Well first and foremost, we're conditioned to expect that. Why? Because in the last decade we've seen 2 expensive DHs on this very team basically do that to the letter: Dunn put up one of the worst seasons in MLB history and LaRoche was so bad we're glad he retired. Both of them produced better than Abreu did this season and then fell apart the next year. Worse still, fastball velocities have gone up league wide, especially since the Dunn signing, so if the thing that causes guys to fall off a cliff is that they slow down too much with age, the risk is still quite high that this player will hit a cliff at some point. Given our recent history with the DH position it'd be more surprising to us if he didn't fall apart than if he did.
Secondly...we already have seen substantial declines from Abreu. You like batting average, his batting average has dropped a lot. His strikeout rate has gone up. He's swinging hard to still hit home runs, but if that last skill starts to weaken he has nothing left. So already he's not nearly the hitter he was 3 years ago and we shouldn't pay him as though he is.
Third, you haven't bothered to understand any of people's actual discussion of Abreu, which isn't exactly surprising considering you don't bother to understand most things people write to you. While he may not fall off a cliff next year, or the year after, it is also not unreasonable to expect his performance to continue to take steps downwards, as we've seen this season. That may not happen, he may have a career year left in him, but people don't want to pay him with the expectation he'll have a career year and you don't want to lock yourself into him if he does continue the path downwards he's already ono. If we had a great lineup in 2021 and Abreu took a major step back that year, playing him every day at DH because he's well paid could be the thing that costs us the division.
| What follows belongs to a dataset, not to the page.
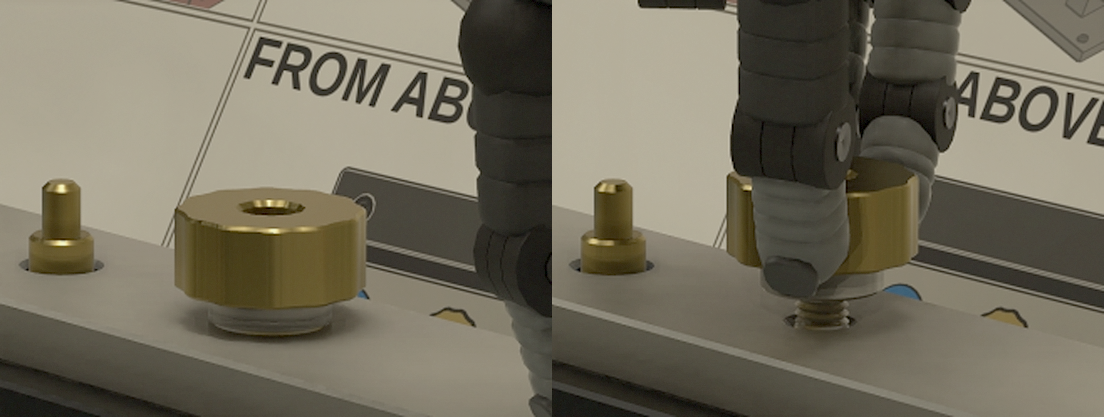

So, just about everyone is ok with bringing him back for 1 year at the right price. A number of us are ok with 2 years or 1 year and an option for a 2nd year. Almost everyone who looks at this says that if he wants anything beyond that, he's going to have to hit the next 2 years because no team in baseball would sign him to a 3 year deal when his performance has already dropped off a lot. Also a lot of us understand that his free agent value right now is something like $10-$12 million on a 1 year deal, so anything beyond that is over-paying for a guy, and under Reinsdorf's roster, overpaying 1 guy means we have other guys we can't sign.